This is all in history and cannot be easily denied. Magic, in all its aspects, was widely and nearly openly practiced by the clergy till the Reformation. And even he who was once called the “Father of the Reformation,” the famous John Reuchlin, author of the Mirific Word and friend of Pico di Mirandola, the teacher and instructor of Erasmus, Luther, and Melancthon, was a kabalist and occultist.

The ancient Sortilegium, or divination by means of Sortes or lots — an art and practice now decried by the clergy as an abomination, designated by Stat. 10 Jac. as felony, and by Stat. 12 Carolus II excepted out of the general pardons, on the ground of being sorcery — was widely practiced by the clergy and monks. Nay, it was sanctioned by St.

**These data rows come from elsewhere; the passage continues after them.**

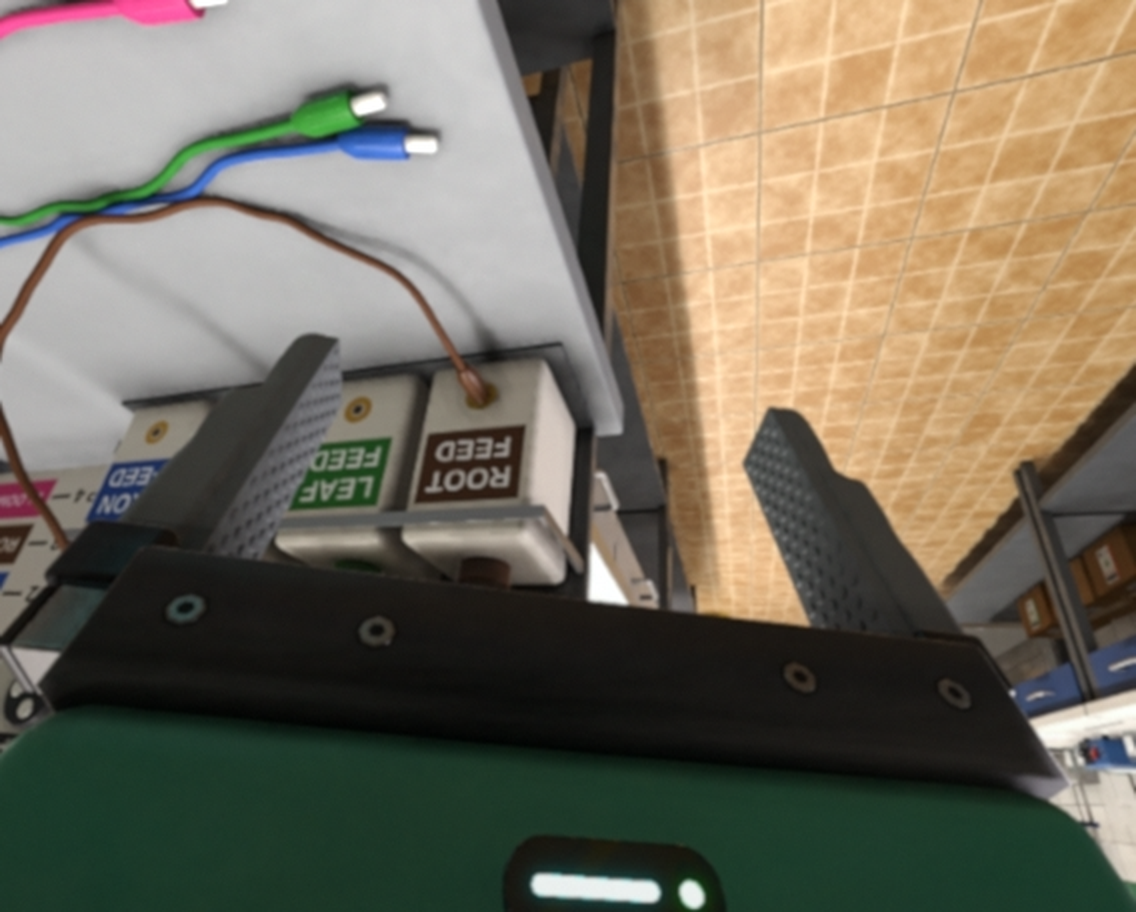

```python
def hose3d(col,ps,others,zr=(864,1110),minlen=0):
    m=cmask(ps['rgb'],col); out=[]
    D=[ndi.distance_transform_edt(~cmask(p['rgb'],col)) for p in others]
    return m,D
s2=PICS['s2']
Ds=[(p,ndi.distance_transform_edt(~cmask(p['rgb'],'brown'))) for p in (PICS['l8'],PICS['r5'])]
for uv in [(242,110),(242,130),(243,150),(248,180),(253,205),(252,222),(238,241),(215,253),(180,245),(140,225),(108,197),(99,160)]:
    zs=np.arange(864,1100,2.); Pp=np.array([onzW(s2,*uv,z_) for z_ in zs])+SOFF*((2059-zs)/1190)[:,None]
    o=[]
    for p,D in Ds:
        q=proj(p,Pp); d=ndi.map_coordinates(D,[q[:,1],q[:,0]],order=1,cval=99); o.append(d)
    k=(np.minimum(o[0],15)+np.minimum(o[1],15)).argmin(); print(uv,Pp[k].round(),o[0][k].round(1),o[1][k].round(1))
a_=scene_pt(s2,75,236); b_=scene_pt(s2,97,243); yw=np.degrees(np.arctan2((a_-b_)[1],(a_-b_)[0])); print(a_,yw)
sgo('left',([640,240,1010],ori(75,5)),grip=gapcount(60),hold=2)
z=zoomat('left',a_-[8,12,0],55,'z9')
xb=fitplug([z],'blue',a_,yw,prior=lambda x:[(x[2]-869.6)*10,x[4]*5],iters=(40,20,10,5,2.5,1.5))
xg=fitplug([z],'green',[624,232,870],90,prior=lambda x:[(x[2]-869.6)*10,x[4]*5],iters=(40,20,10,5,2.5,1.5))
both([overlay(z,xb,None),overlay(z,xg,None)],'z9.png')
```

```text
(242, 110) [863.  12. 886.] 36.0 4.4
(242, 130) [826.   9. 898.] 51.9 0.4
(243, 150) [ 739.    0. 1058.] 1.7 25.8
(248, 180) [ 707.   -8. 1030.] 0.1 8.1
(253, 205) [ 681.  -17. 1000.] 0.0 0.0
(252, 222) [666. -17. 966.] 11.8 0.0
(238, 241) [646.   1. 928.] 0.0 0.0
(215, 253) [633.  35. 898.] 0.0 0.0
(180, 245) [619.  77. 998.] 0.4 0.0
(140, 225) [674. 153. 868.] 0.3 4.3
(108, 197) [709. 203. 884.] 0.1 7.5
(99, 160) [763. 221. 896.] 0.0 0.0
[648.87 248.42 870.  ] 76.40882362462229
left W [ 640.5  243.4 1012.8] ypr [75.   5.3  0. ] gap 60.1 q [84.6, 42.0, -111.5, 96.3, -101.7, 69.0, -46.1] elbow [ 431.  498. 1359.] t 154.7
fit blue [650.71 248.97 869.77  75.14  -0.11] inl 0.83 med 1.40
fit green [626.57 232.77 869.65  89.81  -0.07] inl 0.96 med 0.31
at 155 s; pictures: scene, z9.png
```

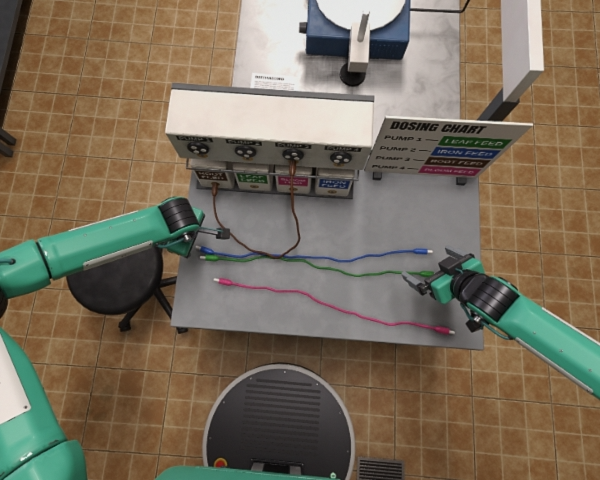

Augustine himself, who does not “disapprove of this method of learning futurity, provided it be not used for worldly purposes.” More than that, he confesses having practiced it himself.

Aye; but the clergy called it Sortes Sanctorum, when it was they who practiced it; while the Sortes Praenestinae, succeeded by the Sortes Homericae and Sortes Virgilianae, were abominable heathenism, the worship of the Devil, when used by any one else.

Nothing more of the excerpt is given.